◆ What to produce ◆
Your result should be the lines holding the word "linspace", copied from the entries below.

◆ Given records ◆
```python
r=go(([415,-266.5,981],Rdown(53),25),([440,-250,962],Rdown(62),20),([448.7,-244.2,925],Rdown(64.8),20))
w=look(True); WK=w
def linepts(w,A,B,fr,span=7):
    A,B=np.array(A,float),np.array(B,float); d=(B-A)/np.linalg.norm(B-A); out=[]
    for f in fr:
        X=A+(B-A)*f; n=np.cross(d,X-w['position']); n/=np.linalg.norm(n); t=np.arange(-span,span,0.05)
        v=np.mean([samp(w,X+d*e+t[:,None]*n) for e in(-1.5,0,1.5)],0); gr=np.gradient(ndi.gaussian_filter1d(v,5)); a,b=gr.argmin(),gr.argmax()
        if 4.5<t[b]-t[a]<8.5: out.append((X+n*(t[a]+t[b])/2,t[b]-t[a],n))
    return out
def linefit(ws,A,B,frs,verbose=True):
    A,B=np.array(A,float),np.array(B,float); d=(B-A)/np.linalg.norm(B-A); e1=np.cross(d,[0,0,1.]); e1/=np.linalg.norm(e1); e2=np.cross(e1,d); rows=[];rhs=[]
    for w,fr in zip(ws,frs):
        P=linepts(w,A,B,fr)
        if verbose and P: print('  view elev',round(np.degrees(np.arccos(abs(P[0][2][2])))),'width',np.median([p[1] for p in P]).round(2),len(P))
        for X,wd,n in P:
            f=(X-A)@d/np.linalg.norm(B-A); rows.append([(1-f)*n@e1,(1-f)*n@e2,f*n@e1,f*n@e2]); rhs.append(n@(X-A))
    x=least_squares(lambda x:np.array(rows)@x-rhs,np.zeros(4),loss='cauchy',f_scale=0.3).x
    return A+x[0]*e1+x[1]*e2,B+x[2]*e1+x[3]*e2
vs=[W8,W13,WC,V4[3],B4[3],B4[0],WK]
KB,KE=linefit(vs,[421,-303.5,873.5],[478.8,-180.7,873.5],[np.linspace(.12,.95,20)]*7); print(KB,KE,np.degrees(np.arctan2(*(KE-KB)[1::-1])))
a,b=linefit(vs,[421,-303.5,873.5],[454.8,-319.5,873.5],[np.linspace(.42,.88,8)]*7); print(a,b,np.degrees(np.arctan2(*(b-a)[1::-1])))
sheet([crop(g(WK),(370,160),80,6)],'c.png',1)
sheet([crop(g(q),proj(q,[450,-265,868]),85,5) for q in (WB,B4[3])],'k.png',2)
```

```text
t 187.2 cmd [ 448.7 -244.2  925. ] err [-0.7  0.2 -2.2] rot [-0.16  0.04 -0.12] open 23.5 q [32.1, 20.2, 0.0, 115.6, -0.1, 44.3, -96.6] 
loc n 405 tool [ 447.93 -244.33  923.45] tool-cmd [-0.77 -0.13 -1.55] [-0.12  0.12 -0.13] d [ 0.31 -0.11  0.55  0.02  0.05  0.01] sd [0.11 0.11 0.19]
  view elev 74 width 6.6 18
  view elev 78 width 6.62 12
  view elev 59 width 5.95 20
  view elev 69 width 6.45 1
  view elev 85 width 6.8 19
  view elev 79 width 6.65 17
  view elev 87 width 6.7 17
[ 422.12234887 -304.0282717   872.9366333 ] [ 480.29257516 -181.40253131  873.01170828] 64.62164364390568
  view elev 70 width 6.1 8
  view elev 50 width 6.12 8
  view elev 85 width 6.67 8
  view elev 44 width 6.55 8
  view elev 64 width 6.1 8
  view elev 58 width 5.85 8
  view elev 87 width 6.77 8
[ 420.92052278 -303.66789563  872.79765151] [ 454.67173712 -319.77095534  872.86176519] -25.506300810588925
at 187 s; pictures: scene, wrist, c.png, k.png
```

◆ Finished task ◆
KB,KE=linefit(vs,[421,-303.5,873.5],[478.8,-180.7,873.5],[np.linspace(.12,.95,20)]*7); print(KB,KE,np.degrees(np.arctan2(*(KE-KB)[1::-1])))
a,b=linefit(vs,[421,-303.5,873.5],[454.8,-319.5,873.5],[np.linspace(.42,.88,8)]*7); print(a,b,np.degrees(np.arctan2(*(b-a)[1::-1])))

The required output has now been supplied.